Qualcomm's latest venture is aiming towards powering smart home cameras. The company recently unveiled a reference design for home monitoring cameras, at its heart is the new Snapdragon 618 processor.
While the Snapdragon 618 is not Qualcomm's most powerful processor, it is has more computing power compared to those currently used in modern home cameras. The processor can even support two cameras at the same time.
The additional computing power of the Snapdragon 618 will enable cameras to work faster than usual. Qualcomm claim that current of cameras relies most of their processing in the cloud. This creates a lag between an event and any alert it might trigger since cameras still have to transfer massive amounts of data into the cloud.
By integrating the Snapdragon 618 into the camera, this allows the camera to locally do all the important image analysis therefore eliminating delay from the event to the alert it wants to trigger.
Qualcomm head for mobile computing Raj Talluri told The Verge, "We've done a lot of work getting cameras and computer vision optimized in the phone space. Typically it's harder in the phone space - a phone has a pinhole camera and is always moving - but now we're bringing that technology into this space where the application is a little different, but the technology we built applies perfectly."

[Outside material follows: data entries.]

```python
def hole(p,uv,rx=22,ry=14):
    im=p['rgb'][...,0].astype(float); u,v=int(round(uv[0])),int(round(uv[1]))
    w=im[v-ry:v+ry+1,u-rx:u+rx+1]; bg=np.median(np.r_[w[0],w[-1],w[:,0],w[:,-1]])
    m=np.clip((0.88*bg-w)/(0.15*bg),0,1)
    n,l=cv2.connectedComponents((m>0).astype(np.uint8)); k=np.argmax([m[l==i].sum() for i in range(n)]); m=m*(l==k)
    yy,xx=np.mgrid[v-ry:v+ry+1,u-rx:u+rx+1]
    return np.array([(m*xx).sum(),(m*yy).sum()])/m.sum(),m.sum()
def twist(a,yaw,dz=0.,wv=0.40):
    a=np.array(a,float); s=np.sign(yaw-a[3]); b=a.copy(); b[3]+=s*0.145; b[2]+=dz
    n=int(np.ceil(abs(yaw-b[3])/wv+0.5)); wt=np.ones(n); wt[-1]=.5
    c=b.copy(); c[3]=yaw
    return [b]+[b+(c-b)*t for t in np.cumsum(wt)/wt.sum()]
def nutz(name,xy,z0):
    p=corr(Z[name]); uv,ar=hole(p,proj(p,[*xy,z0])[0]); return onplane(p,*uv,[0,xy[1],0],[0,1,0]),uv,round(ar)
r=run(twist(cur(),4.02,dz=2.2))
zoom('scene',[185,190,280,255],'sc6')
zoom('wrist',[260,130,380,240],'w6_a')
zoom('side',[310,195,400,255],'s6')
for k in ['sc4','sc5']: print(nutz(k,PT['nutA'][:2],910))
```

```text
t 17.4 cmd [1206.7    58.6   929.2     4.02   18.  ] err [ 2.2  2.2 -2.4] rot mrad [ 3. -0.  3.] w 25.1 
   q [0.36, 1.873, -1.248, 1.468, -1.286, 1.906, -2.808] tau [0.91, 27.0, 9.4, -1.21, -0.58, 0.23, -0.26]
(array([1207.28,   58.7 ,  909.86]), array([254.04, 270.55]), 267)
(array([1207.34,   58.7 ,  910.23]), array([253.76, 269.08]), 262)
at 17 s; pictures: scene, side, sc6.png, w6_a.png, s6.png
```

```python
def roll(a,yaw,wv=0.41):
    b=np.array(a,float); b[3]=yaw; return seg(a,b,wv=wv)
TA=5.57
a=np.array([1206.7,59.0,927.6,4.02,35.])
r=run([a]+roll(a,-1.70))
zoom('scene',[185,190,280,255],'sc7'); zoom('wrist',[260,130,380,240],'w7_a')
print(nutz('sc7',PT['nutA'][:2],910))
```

Since Qualcomm only introduced a reference design, it means that the company will not manufacture the cameras itself. Qualcomm is convincing hardware manufacturers to use its pre-made design in constructing one and the company is expecting the first cameras powered by the Snapdragon 618 to be released within the first six months of 2016.
According to Tech News World, Qualcomm's reference design includes a 64-bit bit CPU with dual 1.8-GHz ARM CortexTM-A72 and four 1.2 GHz Cortex-A53 cores. It has integrated X8 LTE modem and supports LTE Cat 7 with peak download speeds of up to 300Mbps. Additional connectivity feature includes 802.11 a/b/g/n/ac Wi-FI, Ethernet, GPS and Bluetooth Smart 4.1.